L'autorité de la chose jugée porte non seulement sur le dispositif de la décision mais aussi sur les constatations et conclusions qui ont été décisives pour la décision, les conclusions définitives ne pouvant être réexaminées même si de nouveaux faits sont produits.  Il convient de distinguer l'autorité de la chose jugée de l'effet contraignant des motifs et du dispositif de l'article 111(2) CBE. Cet effet contraignant est d'une part plus restreint puisqu'il est limité aux procédures concernant le même brevet suite à un renvoi de l'affaire et qu'il ne s'applique que dans la mesure où les faits sont les mêmes. Cet effet contraignant est d'autre part plus large dans la mesure où il est lié à des questions qui ne sont pas couvertes par l'autorité de la chose jugée mais qui sont englobées par le raisonnement sous-jacent dans la décision de renvoi. Cela signifie que seule la question qui n'est pas couverte par l'autorité de la chose jugée, c'est-à-dire qui n'est pas définitivement réglée, peut faire l'objet d'un réexamen dans le cadre d'une procédure postérieure au renvoi, dans la mesure où les faits ne sont pas identiques.

La Chambre considère toutefois que dans ce contexte, l'application stricte du principe de l'autorité de la chose jugée n'est pas appropriée pour les décisions relatives à l'irrecevabilité des moyens des parties, telles qu'une requête déposée tardivement, dans la mesure où ces décisions sont des conclusions intermédiaires fondées sur une situation procédurale spécifique.
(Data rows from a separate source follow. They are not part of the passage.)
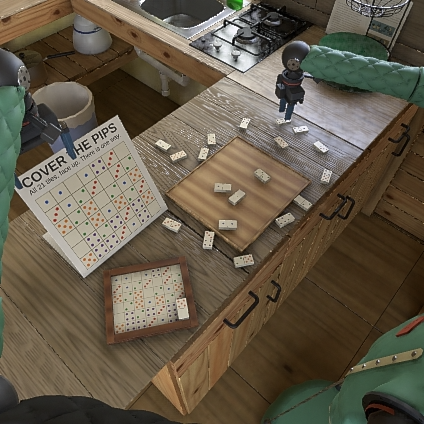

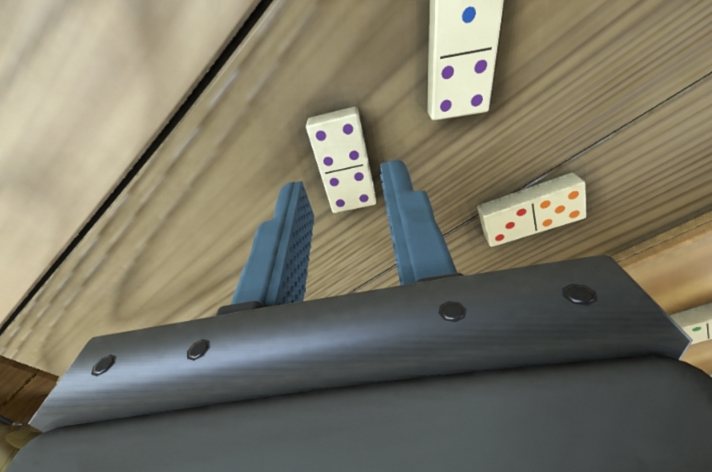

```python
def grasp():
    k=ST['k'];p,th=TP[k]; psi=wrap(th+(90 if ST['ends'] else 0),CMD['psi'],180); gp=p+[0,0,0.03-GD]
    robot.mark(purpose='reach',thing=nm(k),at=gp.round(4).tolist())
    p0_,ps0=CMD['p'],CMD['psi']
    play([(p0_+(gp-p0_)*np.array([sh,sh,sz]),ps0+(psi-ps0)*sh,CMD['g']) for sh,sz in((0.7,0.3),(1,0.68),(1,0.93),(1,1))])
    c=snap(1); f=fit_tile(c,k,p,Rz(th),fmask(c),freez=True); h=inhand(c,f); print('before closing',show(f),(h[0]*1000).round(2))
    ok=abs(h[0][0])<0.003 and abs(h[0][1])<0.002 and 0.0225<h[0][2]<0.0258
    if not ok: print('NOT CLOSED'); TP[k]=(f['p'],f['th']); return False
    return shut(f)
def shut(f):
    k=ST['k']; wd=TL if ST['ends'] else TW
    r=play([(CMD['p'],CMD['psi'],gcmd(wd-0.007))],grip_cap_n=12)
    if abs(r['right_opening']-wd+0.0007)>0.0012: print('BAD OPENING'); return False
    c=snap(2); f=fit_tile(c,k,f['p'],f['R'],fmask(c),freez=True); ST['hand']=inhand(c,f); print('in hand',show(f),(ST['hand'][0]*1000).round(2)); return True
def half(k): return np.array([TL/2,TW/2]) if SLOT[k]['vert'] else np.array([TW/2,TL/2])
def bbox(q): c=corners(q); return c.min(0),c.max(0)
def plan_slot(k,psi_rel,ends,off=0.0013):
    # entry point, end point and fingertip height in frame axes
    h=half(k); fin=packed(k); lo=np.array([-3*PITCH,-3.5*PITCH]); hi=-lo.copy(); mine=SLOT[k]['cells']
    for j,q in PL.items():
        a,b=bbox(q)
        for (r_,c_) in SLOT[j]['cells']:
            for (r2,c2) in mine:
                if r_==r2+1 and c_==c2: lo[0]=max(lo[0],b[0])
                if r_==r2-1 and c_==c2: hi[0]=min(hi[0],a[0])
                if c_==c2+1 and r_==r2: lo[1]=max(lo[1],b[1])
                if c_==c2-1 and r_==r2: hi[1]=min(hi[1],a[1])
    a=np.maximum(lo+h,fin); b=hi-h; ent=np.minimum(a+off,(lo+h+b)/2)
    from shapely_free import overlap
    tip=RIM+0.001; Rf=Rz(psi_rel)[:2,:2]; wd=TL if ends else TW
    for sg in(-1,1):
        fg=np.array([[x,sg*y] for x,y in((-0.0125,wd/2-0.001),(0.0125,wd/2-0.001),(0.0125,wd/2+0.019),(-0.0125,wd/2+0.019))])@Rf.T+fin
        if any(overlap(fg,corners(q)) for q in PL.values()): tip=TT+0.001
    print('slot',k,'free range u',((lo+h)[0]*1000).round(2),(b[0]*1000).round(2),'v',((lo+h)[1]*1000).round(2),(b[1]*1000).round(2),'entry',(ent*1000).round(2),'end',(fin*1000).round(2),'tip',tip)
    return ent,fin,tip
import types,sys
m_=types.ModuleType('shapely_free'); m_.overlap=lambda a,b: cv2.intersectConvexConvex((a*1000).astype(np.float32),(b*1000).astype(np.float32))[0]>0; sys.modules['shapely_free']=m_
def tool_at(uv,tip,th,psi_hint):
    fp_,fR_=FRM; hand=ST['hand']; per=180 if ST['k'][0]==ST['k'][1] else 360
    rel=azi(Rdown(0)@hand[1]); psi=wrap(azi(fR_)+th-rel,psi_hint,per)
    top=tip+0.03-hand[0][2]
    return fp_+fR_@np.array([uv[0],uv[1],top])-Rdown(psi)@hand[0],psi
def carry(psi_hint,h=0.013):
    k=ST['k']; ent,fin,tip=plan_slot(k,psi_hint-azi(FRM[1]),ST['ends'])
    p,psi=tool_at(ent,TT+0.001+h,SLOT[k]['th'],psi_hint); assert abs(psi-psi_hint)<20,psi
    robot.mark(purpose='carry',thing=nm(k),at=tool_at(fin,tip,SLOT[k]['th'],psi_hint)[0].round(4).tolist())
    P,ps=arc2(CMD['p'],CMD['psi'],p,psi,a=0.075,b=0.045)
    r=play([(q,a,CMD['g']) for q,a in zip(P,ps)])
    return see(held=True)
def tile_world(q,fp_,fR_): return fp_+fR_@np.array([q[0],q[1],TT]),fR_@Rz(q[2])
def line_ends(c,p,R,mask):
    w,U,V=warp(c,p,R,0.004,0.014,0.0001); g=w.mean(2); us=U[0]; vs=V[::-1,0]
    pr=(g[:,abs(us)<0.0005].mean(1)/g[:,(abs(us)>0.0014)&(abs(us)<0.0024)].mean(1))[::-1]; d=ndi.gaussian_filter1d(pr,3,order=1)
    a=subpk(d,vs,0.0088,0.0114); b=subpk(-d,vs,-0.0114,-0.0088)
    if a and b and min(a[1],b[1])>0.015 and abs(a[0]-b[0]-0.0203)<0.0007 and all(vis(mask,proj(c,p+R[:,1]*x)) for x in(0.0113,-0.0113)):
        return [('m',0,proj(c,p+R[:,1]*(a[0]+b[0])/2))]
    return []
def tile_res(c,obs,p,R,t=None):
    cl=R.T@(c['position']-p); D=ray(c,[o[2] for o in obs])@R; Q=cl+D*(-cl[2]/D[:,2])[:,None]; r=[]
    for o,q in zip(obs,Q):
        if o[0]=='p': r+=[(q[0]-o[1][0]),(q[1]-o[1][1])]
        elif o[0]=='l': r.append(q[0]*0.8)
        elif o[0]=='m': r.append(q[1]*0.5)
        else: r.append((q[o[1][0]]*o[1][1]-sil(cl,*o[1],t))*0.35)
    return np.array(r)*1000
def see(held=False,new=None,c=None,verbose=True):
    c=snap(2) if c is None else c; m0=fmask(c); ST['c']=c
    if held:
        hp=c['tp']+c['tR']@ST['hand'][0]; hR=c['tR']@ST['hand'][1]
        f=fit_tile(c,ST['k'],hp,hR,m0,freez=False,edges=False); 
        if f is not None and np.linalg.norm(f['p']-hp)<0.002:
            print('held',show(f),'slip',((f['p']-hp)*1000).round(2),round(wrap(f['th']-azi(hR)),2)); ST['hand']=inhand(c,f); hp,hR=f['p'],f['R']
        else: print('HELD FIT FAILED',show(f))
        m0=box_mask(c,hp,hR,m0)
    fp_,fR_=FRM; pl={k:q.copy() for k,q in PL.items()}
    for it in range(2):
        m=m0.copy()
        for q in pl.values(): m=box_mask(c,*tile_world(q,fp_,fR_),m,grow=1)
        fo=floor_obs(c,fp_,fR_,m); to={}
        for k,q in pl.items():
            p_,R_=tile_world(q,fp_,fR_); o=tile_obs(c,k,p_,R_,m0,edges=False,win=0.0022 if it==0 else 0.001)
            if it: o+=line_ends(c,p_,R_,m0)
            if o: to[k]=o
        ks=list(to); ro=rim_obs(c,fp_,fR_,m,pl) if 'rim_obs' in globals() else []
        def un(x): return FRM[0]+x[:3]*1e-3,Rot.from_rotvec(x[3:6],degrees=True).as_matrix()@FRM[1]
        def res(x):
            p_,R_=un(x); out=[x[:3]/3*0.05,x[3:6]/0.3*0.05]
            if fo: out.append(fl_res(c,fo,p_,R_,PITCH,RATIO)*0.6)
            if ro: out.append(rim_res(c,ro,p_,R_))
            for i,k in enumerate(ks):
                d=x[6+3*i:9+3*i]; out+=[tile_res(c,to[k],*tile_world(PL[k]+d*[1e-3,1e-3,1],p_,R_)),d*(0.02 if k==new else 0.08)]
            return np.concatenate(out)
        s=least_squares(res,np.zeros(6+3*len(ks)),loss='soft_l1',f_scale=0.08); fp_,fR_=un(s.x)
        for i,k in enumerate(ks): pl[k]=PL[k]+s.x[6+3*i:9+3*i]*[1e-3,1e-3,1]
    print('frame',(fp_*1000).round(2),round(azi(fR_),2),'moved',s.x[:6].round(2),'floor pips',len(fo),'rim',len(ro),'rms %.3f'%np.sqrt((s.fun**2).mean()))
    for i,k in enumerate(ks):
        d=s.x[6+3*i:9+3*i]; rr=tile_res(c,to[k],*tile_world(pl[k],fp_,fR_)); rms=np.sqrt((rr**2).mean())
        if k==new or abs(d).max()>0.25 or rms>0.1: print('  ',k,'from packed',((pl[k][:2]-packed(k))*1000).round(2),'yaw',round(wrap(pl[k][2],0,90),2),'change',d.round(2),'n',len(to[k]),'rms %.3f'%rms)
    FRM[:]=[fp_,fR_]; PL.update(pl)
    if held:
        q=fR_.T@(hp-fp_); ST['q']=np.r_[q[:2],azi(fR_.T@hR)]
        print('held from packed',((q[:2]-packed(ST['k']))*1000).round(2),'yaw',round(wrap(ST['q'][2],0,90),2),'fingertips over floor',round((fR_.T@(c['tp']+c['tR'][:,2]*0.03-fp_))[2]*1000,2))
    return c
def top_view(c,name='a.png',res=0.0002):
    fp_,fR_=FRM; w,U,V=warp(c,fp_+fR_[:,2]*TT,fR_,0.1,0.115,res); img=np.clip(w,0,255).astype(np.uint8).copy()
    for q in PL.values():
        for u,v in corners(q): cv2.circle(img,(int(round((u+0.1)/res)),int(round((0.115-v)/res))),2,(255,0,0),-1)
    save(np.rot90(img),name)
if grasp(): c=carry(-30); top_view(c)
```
La « décision » quant à la recevabilité reste habituellement une étape intermédiaire pour parvenir à la décision finale. Par conséquent, si les circonstances qui ont motivé la décision changent au cours de la procédure, il semble approprié que la « décision » de recevabilité reste ouverte au réexamen. Par exemple, une requête tardive peut ne pas être admise en application de l'article 13(2) RPCR du fait que son dépôt n'est pas justifié, mais cette requête peut ultérieurement devenir une réaction légitime à de nouvelles objections ou preuves soumises lors de la procédure orale.

La « décision » de ne pas admettre la requête, qui n'était fondée que sur des raisons procédurales, n'est donc pas un obstacle absolu au réexamen d'une demande identique ou équivalente dans une procédure postérieure au renvoi.

En outre, la division d'opposition n'était pas liée par la décision antérieure car les faits de la cause ont changé, la requête étant une réaction légitime et appropriée à une nouvelle objection selon l'article 123(2) CBE soulevée par la division d'opposition dans son avis provisoire. Sur ce point, la Chambre prend soin de préciser que si les faits n'avaient pas changé, la requête n'aurait pas pu être admise. 

La Chambre précise également que même si la formulation d'une nouvelle objection peut justifier que le titulaire ait droit à une réponse juste et légitime, l'admission de requêtes dont l'objet est plus large que celui évalué dans la procédure de recours précédente n'est généralement pas justifiée. Au contraire, la poursuite d'une affaire après renvoi doit en principe s'appuyer sur la situation qui existait à la fin de la procédure de recours qui a conduit au renvoi. La division d'opposition doit tenir compte du cadre défini dans la procédure de recours qui a conduit au renvoi afin de garantir les intérêts légitimes de l'autre partie et du public en général à disposer d'un certain degré de sécurité juridique quant à l'existence et à la portée du brevet européen dans un délai raisonnable.